Il y en a un, pourtant, qui marche très bien et qui ne correspond à rien du tout de notre manière de voir, c’est la profondeur de champ.

En jouant sur la profondeur de champ, un réalisateur peut nous faire regarder où il veut dans l’image, selon le plan ou il fera le point, si il y a quelque part dans ce plan un objet qui devient net.

Nous ne regardons pas du tout de cette façon. Les yeux sont des machines optiques et, de toute évidence, ils sont soumis à ce phénomène, mais notre analyse de l‘image nie totalement ce fait.

Tout ce que nous regardons est instantanément net. Essayez vous verrez.

Si ca n’a pas marché, c’est que vous êtes un homme politique et votre cas m’intéresse…

Bien que des historiens beaucoup plus documentés que moi se soient penchés sur le problème endémique de la représentativité en démocratie, c’est semble-t-il dans l’autre sens qu’il faudrait prendre le problème, depuis le haut.

Les politiques ne "voient" plus le citoyen, ni même cette couche de petites activités, ce tissus de base que sont les artisans, professions libérales, petites PME.

Dans leur paysage, nous sommes quelques chose de flou qui s’agite derrière les gros opérateurs, les acteurs sociaux, les nécessités économiques…ils ne voient que ce qui est assez gros pour se détacher de ce fond en mouvement : le chômage et pas les chômeurs, les gros contrats à l’exportation pas la quantité de petits contrats, la production d’énergie, pas la facture individuelle d’énergie, etc…

Et leurs valeurs sont associées à cette myopie gênante. L’aide à l’emploi par exemple est toujours faite de mesure qui ne prennent de sens que dans les entreprises énormes.

Je me souviens de la baisse d’une taxe qui devait être incitative à l’embauche et qui pour ma société représentait une vingtaine de Francs par trimestre…au point que j’ai cru que c’était une erreur de la comptable en remplissant le chèque !

Ca devait représenter énormément d’argent à l’échelle du pays, mais franchement avec 20 Francs, je ne peux pas faire grand chose contre le chômage.

C’est dommage d’ailleurs parce que les petites entreprises comme la mienne sont celle qui ont la plus forte possibilité de croissance. Dans l’année on peut passer de 6 à 12 personnes. N’attendez pas l’équivalent de Renault ou du Crédit Lyonnais.

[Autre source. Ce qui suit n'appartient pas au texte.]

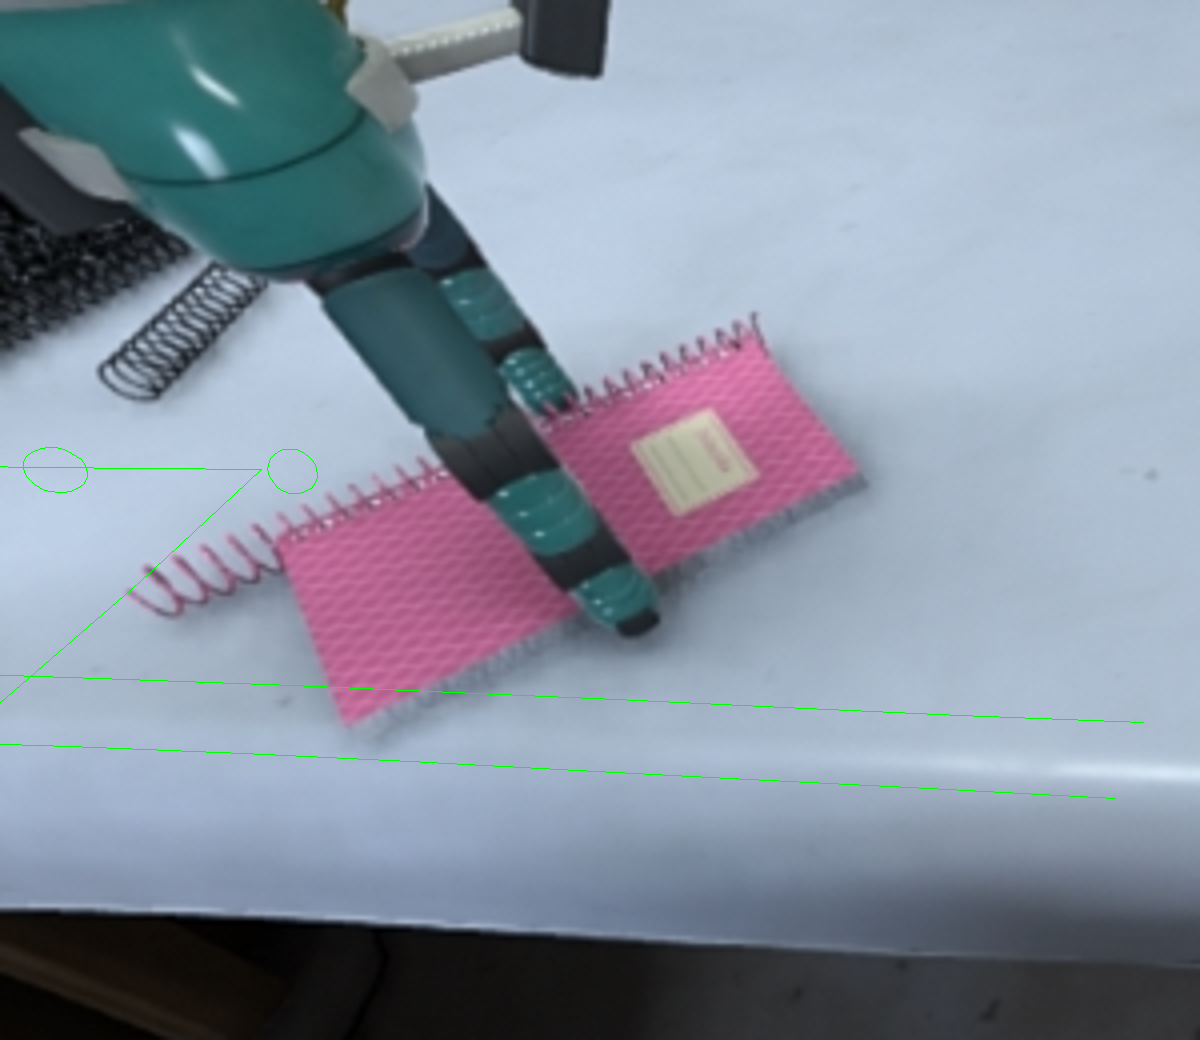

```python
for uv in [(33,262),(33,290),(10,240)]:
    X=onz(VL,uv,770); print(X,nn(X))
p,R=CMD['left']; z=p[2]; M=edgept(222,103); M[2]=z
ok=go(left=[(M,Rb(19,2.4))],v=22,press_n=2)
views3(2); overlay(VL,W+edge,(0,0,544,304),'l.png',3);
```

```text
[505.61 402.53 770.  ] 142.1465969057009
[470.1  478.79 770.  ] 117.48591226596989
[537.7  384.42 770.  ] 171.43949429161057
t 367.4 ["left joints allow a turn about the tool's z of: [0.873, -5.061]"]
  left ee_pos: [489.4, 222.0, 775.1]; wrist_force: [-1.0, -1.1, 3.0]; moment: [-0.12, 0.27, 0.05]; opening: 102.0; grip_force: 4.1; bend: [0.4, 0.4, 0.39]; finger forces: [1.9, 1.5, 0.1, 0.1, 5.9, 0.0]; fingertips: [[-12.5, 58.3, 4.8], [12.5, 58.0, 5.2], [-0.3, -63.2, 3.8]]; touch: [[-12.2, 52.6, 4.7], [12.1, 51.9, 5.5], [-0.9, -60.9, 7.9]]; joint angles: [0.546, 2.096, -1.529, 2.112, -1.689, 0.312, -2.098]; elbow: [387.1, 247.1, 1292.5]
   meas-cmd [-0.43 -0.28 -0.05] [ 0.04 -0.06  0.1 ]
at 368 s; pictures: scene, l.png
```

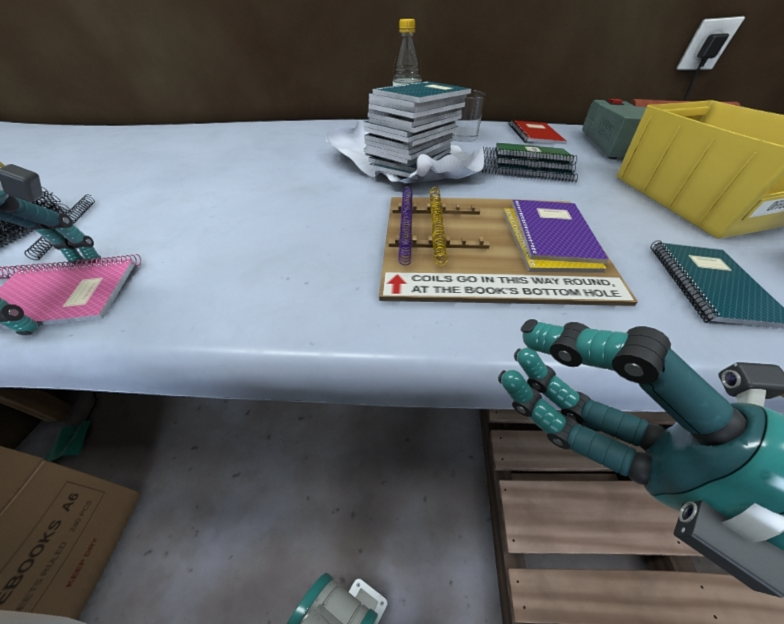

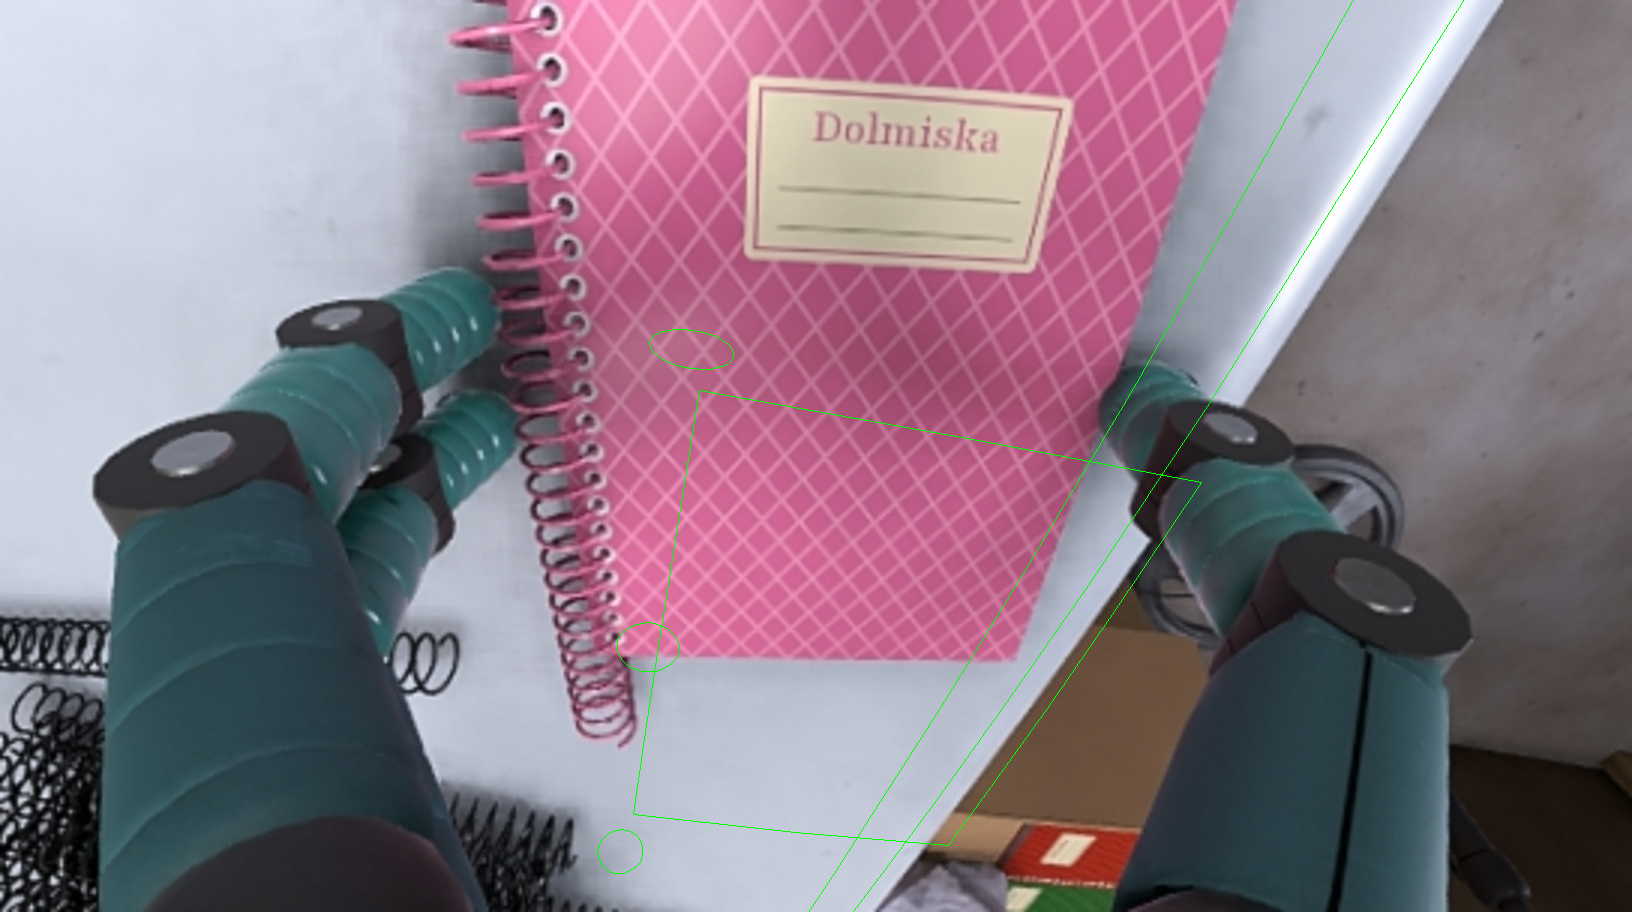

Ils ne doubleront pas dans l’année.

Et puis ces petites entités sont si nombreuses que si elle employaient, chacunes, une personne de plus demain, elle résorberait le chômage dans la journée !

C’est quand même dommage que jamais rien ne soit fait pour aider là où existe la plus forte dynamique de croissance et d’absorption du chômage.

Si vous regardez ce qui se passe en bourse en ce moment vous verrez que de la même façon ces gros mastodontes peuvent en quelques mois perdre la moitié de leur valeur, on parle même de 75 % pour la Société Générale…et Alcatel, c’était presque dans le journée que ça s’est effondré.

En fait, c’est un peu pour ça que je suis de gauche aussi.

Nous seulement, c’est en bas, proche de l’individu, que se crée la richesse, mais en plus c’est le lieu de la plus forte dynamique d’expansion et de la moindre fragilité.

Mais personne ne semble le voir.

Quand y aura-t-il un ministre de l’économie avec correction de mise au point ?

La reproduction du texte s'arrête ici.